Norway's Church Delivers Formal Apology to LGBTQ+ Individuals for ‘Harm, Shame and Suffering’
Amid red stage curtains at a well-known Oslo location for LGBTQ+ gatherings, the Church of Norway expressed regret for hurtful actions and exclusion it had inflicted.
“The church in Norway has brought the LGBTQ+ community shame, great harm and pain,” bishop Olav Fykse Tveit, Olav Fykse Tveit, announced this Thursday. “It was wrong for this to take place and that is why I apologise today.”
“Harassment, discrimination and unfair treatment” had caused some to lose their faith, Tveit acknowledged. A church service at Oslo's main cathedral was scheduled to take place after his statement.
The statement of regret took place at the London Pub establishment, one of two bars involved in the 2022 attack that took two lives and injured nine people severely during Oslo’s Pride celebrations. An individual of Iranian descent living in Norway, who swore loyalty to Islamic State, was given a prison term to a minimum of three decades behind bars for the murders.
Similar to numerous global faiths, Norway's church – a Lutheran evangelical community that is Norway’s largest faith community – historically excluded LGBTQ+ people, denying them the opportunity to become pastors or to marry in church. In the 1950s, the church’s bishops referred to homosexual individuals as “a worldwide social threat”.
However, as Norway's society grew more liberal, ranking as the second globally to legalize same-sex partnerships in 1993 and during 2009 the first Scandinavian country to allow same-sex marriage, the religious institution eventually adapted.
Back in 2007, the Norwegian Lutheran Church began ordaining gay pastors, and LGBTQ+ partners were permitted to have church weddings from 2017 onward. In 2023, Tveit joined in the Oslo Pride event in what was noted as a historic moment for the religious institution.
Thursday’s apology received differing opinions. The director of a group of Christian lesbians in Norway, Pedersen-Eriksen, herself a gay pastor, called it “a crucial act of amends” and a point in time that “finally marked the end of a painful era in the church’s history”.
As stated by Stephen Adom, the director of Norway’s Association for Gender and Sexual Diversity, the statement was “meaningful and vital” but arrived “too late for those who lost their lives to AIDS … with deep sorrow in their hearts since the church viewed the disease to be God’s punishment”.

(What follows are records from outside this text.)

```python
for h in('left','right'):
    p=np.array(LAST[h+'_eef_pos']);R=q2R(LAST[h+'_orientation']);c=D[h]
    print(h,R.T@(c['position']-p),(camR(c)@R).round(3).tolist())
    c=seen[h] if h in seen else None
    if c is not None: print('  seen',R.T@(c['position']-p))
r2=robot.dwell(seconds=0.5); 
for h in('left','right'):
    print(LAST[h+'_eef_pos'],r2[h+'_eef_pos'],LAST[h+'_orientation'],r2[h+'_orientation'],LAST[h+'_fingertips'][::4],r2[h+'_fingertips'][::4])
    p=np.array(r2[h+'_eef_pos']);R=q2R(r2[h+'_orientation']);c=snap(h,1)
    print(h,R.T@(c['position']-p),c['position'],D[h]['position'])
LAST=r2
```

Internationally, a few churches have tried to make amends for their actions regarding LGBTQ+ individuals. Last year, England's church apologised for what it referred to as “shameful” actions, though it continues to refuse to authorize same-sex weddings in church.
Likewise, the Methodist Church located in Ireland in the past year issued an apology for “inadequate pastoral assistance and care” regarding the LGBTQ+ community and their families, but remained staunch in the view that marriage should only represent a union between a man and a woman.
Earlier this year, the United Church based in Canada delivered a statement of regret to Two-Spirit and LGBTQIA+ groups, labeling it a reaffirmation of the church’s “commitment to radical hospitality and full inclusion” in all aspects of church life.
“We have not succeeded to celebrate and delight in the beauty of all creation,” Reverend Blair, the church's general secretary, said. “We caused pain to people in place of fostering completeness. We are sorry.”